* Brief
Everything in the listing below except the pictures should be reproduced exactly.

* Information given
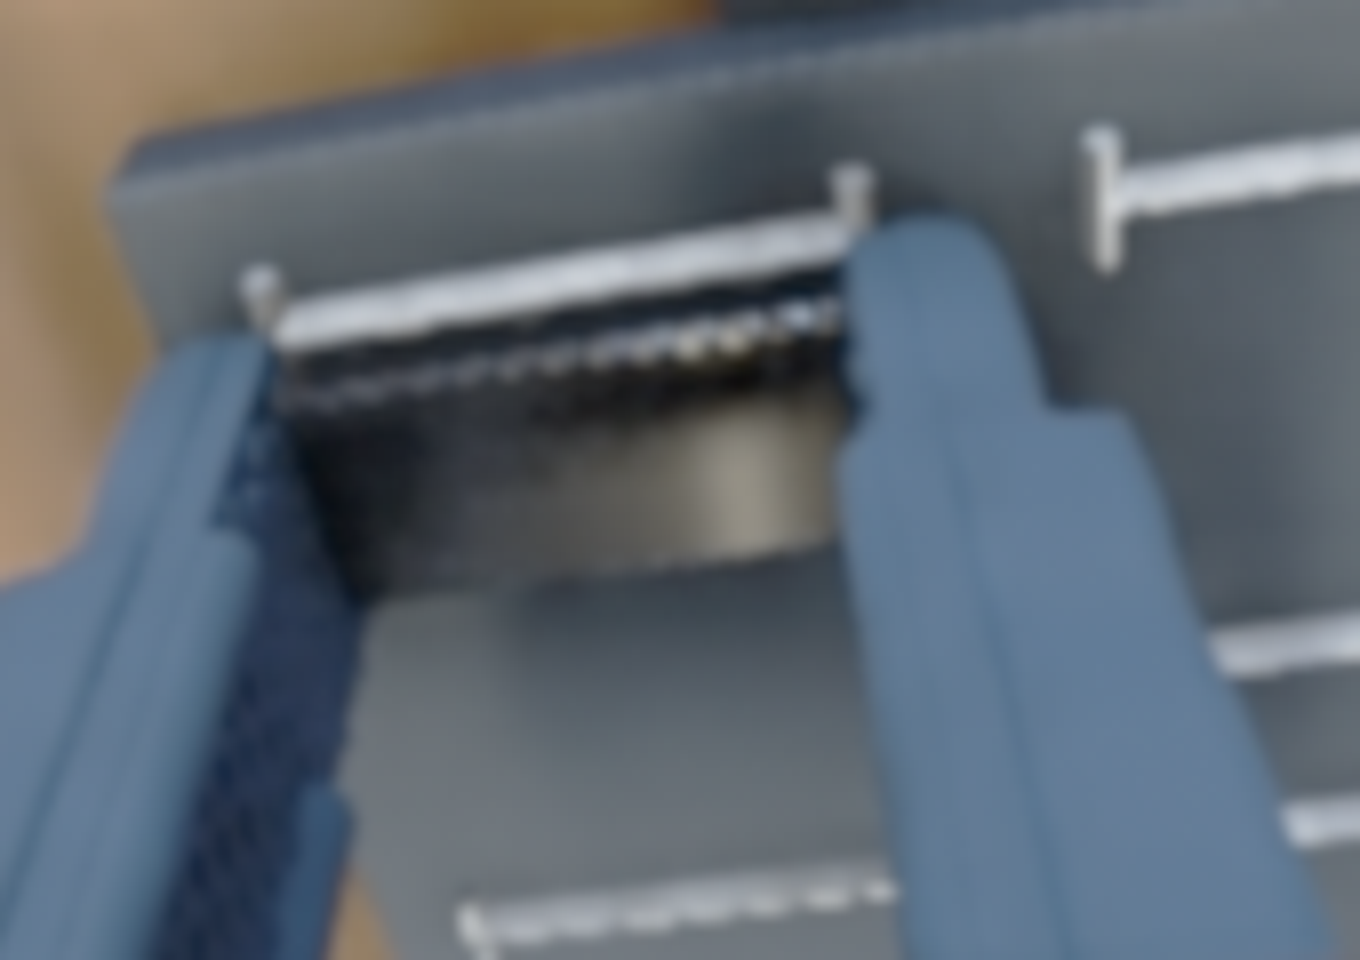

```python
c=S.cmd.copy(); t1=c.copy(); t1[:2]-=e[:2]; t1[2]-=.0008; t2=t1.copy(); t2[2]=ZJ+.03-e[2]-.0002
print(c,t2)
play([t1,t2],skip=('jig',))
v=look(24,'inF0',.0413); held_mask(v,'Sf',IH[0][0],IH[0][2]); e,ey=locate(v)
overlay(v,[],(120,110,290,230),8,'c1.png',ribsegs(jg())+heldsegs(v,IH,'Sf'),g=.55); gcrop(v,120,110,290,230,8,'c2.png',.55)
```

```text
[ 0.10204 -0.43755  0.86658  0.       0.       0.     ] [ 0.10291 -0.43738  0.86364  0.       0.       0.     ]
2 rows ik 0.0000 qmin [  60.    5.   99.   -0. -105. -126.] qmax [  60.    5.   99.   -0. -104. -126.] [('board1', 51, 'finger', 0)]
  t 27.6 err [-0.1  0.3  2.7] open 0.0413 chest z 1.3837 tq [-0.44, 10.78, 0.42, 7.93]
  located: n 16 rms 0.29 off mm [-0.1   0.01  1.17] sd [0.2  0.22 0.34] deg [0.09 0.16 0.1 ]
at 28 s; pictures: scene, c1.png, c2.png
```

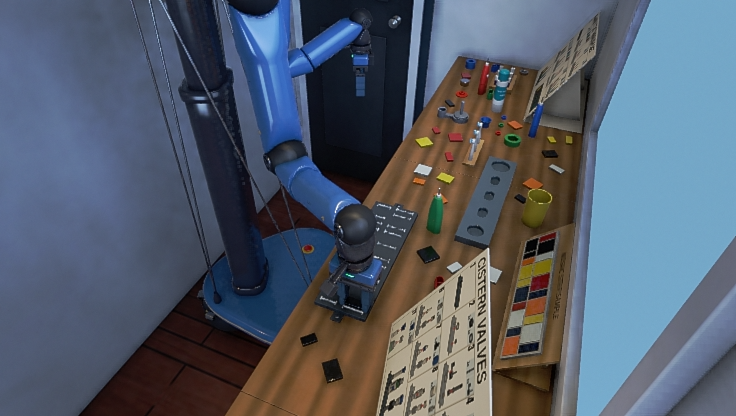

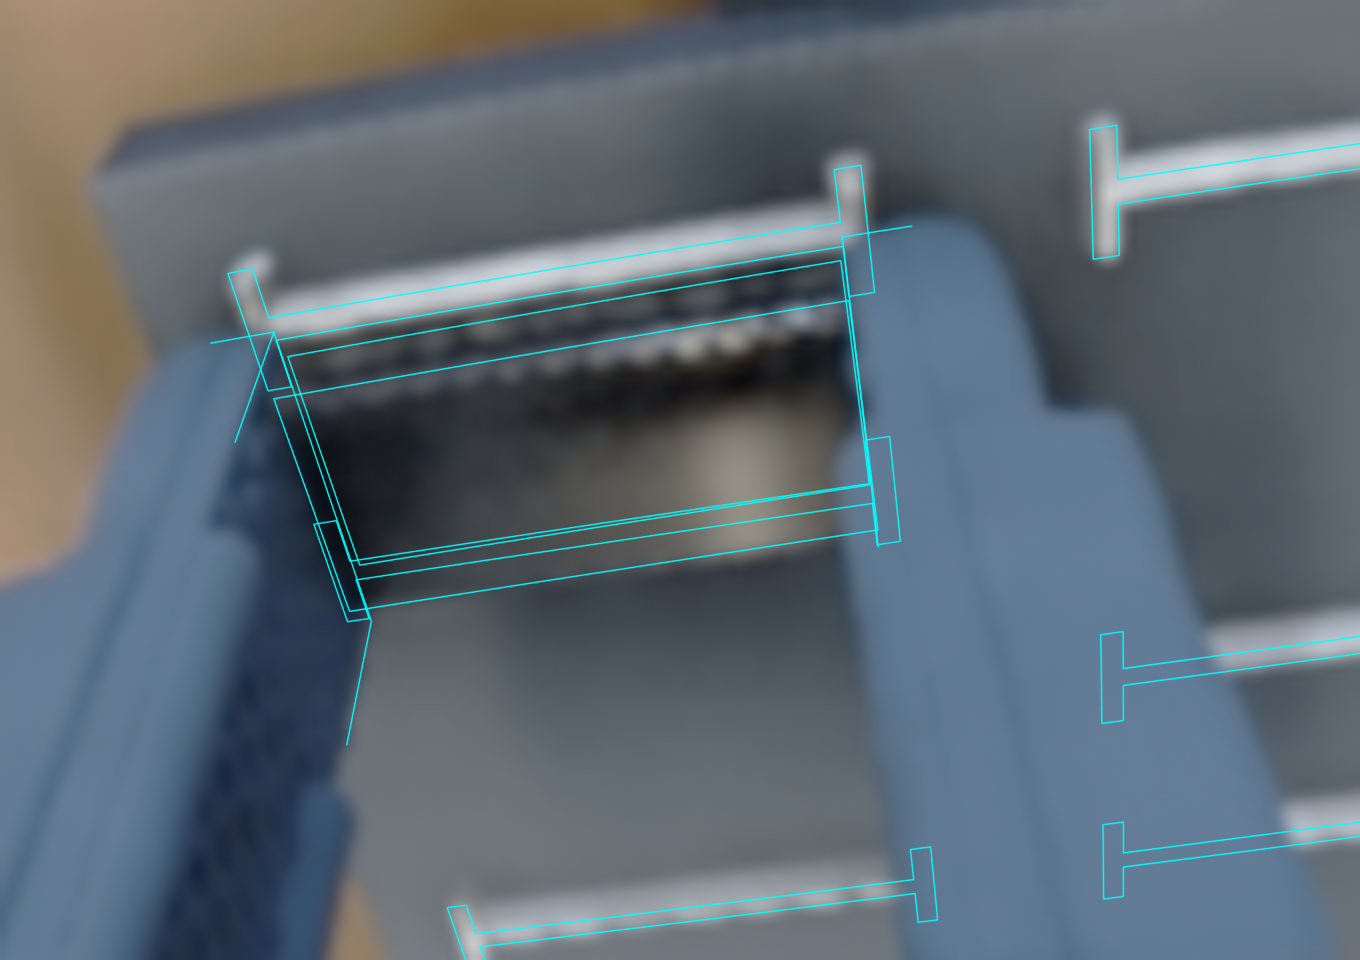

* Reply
```python
c=S.cmd.copy(); t1=c.copy(); t1[:2]-=e[:2]; t1[2]-=.0008; t2=t1.copy(); t2[2]=ZJ+.03-e[2]-.0002
print(c,t2)
play([t1,t2],skip=('jig',))
v=look(24,'inF0',.0413); held_mask(v,'Sf',IH[0][0],IH[0][2]); e,ey=locate(v)
overlay(v,[],(120,110,290,230),8,'c1.png',ribsegs(jg())+heldsegs(v,IH,'Sf'),g=.55); gcrop(v,120,110,290,230,8,'c2.png',.55)
```

```text
[ 0.10204 -0.43755  0.86658  0.       0.       0.     ] [ 0.10291 -0.43738  0.86364  0.       0.       0.     ]
2 rows ik 0.0000 qmin [  60.    5.   99.   -0. -105. -126.] qmax [  60.    5.   99.   -0. -104. -126.] [('board1', 51, 'finger', 0)]
  t 27.6 err [-0.1  0.3  2.7] open 0.0413 chest z 1.3837 tq [-0.44, 10.78, 0.42, 7.93]
  located: n 16 rms 0.29 off mm [-0.1   0.01  1.17] sd [0.2  0.22 0.34] deg [0.09 0.16 0.1 ]
at 28 s; pictures: scene, c1.png, c2.png
```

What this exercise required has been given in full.